The performance-based advertising landscape keeps evolving as retail media and affiliate marketing converge, while traffic quality outpaces volume as the primary metric across networks.

DTC brands that have hit growth ceilings on traditional channels can use performance-based advertising as a measurable path to diversification. Pay-for-results models, access to new audiences, and extended creative formats together address core challenges facing e-Commerce growth in 2026.

Frequently Asked Questions

Do I need to create new ads for performance-based advertising platforms?

You can start with existing 9×16 vertical video assets from Meta Reels or Stories. To improve performance-based advertising results, create 30-60 second videos that use extended attention spans unavailable on social feeds. This longer format supports complete brand storytelling and stronger intent creation, which often leads to higher conversion rates and stronger ROAS.

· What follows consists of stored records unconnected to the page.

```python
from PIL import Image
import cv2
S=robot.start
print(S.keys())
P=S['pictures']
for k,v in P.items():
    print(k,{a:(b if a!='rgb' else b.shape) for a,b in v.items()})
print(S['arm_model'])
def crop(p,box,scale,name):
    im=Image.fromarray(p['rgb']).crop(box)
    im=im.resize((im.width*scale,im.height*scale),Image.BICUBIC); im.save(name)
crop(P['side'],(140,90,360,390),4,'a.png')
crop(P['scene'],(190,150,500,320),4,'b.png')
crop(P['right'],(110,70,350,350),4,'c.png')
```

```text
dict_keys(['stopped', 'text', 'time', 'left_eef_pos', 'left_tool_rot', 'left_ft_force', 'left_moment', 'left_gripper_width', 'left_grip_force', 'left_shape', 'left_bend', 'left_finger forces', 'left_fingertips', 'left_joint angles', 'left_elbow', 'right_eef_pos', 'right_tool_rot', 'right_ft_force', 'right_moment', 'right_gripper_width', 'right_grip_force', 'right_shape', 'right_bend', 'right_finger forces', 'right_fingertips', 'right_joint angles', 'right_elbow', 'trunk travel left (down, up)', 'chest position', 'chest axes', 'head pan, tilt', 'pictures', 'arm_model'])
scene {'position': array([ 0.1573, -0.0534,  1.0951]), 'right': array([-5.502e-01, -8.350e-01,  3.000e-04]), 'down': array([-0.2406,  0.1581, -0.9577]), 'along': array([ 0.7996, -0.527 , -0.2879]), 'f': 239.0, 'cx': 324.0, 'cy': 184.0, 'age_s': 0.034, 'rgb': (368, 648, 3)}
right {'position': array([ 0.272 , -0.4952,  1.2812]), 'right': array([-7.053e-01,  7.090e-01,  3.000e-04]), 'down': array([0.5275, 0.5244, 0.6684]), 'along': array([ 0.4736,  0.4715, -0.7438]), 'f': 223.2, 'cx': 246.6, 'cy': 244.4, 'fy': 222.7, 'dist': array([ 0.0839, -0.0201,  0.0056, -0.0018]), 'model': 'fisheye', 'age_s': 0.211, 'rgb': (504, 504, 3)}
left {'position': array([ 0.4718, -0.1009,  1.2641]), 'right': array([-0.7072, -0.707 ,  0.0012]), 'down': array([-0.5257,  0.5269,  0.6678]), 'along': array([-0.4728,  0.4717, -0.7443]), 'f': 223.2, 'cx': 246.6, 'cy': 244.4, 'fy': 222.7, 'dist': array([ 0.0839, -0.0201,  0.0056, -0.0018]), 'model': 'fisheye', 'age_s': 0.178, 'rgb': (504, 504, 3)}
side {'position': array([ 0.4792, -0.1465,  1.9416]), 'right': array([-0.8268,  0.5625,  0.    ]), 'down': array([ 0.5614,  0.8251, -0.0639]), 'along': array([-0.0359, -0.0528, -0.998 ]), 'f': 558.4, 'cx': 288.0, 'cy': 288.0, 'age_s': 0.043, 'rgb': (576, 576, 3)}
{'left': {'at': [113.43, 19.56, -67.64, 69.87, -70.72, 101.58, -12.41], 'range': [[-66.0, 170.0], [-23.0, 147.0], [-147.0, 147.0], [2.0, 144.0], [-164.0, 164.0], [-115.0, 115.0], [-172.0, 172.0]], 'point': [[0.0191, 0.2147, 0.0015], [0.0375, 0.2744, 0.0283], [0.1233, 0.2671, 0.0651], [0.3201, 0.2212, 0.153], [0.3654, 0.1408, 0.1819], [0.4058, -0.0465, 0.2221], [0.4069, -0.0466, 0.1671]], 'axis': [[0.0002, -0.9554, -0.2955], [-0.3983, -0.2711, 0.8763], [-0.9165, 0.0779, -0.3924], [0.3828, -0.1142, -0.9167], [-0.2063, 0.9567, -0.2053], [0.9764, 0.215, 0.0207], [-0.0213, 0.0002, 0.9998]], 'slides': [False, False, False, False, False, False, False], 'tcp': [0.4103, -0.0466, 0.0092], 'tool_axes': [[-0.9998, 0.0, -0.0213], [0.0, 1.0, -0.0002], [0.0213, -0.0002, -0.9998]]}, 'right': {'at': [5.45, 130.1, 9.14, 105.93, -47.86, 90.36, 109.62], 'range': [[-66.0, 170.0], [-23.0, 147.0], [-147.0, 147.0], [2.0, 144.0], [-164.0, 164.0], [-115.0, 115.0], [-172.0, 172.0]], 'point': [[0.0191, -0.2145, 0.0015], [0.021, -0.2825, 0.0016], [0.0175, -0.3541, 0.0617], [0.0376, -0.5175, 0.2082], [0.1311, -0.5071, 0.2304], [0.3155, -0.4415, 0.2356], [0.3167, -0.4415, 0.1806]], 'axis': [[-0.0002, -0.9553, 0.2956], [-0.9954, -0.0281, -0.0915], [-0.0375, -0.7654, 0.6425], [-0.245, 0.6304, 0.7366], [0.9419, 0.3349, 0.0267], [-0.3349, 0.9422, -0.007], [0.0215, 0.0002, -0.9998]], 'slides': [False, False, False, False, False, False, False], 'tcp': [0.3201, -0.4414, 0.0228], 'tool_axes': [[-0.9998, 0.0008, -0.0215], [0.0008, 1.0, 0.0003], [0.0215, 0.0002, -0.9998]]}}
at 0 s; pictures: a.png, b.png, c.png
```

How long does performance-based advertising take to show results?

Modern AI-based advertising platforms that use predictive modeling can show meaningful performance data within days instead of weeks. Faster feedback enables rapid scaling decisions and quicker budget shifts. Traditional platforms often require longer optimization periods before performance stabilizes.

What ROAS should I expect from performance-based advertising?

ROAS varies by industry, product margins, and platform. e-Commerce brands typically see 2.87:1 average ROAS across all channels, while top-performing campaigns can reach 4:1 or higher. Mobile gaming environments frequently outperform averages because of high user engagement and strong purchasing intent.

How do I measure incrementality in performance-based advertising?

Use geo-lift studies, conversion lift tools, or third-party attribution platforms such as Northbeam and Triple Whale to confirm incremental growth. These tools separate new customers acquired through performance-based advertising from customers who would have purchased through existing channels. Accurate incrementality measurement ensures advertising spend supports real business growth instead of channel cannibalization.

What budget should I allocate to performance-based advertising?

Allocate 10-20% of total advertising budget to test new performance-based channels while you maintain successful existing campaigns. After you validate incrementality and ROAS targets, increase allocation based on performance data. Many successful DTC brands eventually dedicate 30-50% of their media mix to performance-based advertising once it proves incremental value and stronger efficiency than saturated traditional channels.